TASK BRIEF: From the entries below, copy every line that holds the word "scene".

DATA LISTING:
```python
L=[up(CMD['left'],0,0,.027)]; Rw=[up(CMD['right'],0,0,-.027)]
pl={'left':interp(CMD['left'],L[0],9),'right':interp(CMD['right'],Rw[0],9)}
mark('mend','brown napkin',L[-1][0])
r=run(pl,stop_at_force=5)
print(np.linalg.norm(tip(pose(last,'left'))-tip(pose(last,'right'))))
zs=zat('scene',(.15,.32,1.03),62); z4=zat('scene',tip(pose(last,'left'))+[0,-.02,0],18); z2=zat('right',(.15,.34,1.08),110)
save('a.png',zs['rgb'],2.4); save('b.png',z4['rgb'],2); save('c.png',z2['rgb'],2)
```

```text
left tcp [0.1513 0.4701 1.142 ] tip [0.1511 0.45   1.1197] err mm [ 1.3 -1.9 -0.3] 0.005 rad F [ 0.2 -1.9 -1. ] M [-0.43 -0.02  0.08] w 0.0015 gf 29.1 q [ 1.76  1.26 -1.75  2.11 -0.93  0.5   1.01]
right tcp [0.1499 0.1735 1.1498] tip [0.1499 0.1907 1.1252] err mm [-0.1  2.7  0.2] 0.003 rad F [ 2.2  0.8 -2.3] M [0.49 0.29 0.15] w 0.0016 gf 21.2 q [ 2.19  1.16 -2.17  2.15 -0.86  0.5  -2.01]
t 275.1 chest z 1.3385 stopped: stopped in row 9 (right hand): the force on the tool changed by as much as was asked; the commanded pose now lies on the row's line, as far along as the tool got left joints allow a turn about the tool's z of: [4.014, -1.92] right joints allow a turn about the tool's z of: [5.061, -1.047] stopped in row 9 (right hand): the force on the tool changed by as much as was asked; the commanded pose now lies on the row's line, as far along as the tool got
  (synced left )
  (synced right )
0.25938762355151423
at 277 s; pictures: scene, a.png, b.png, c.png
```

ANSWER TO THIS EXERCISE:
zs=zat('scene',(.15,.32,1.03),62); z4=zat('scene',tip(pose(last,'left'))+[0,-.02,0],18); z2=zat('right',(.15,.34,1.08),110)
at 277 s; pictures: scene, a.png, b.png, c.png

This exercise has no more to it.